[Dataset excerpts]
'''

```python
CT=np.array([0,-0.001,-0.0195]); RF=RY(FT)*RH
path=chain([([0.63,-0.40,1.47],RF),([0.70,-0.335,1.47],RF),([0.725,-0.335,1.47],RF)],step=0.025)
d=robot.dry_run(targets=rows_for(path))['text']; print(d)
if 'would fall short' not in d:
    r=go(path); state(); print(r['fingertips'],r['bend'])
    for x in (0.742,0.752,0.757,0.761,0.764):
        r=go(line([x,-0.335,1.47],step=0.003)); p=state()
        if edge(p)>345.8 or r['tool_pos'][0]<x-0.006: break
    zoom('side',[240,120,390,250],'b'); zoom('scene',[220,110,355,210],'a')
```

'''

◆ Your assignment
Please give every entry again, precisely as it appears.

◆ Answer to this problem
```python
CT=np.array([0,-0.001,-0.0195]); RF=RY(FT)*RH
path=chain([([0.63,-0.40,1.47],RF),([0.70,-0.335,1.47],RF),([0.725,-0.335,1.47],RF)],step=0.025)
d=robot.dry_run(targets=rows_for(path))['text']; print(d)
if 'would fall short' not in d:
    r=go(path); state(); print(r['fingertips'],r['bend'])
    for x in (0.742,0.752,0.757,0.761,0.764):
        r=go(line([x,-0.335,1.47],step=0.003)); p=state()
        if edge(p)>345.8 or r['tool_pos'][0]<x-0.006: break
    zoom('side',[240,120,390,250],'b'); zoom('scene',[220,110,355,210],'a')
```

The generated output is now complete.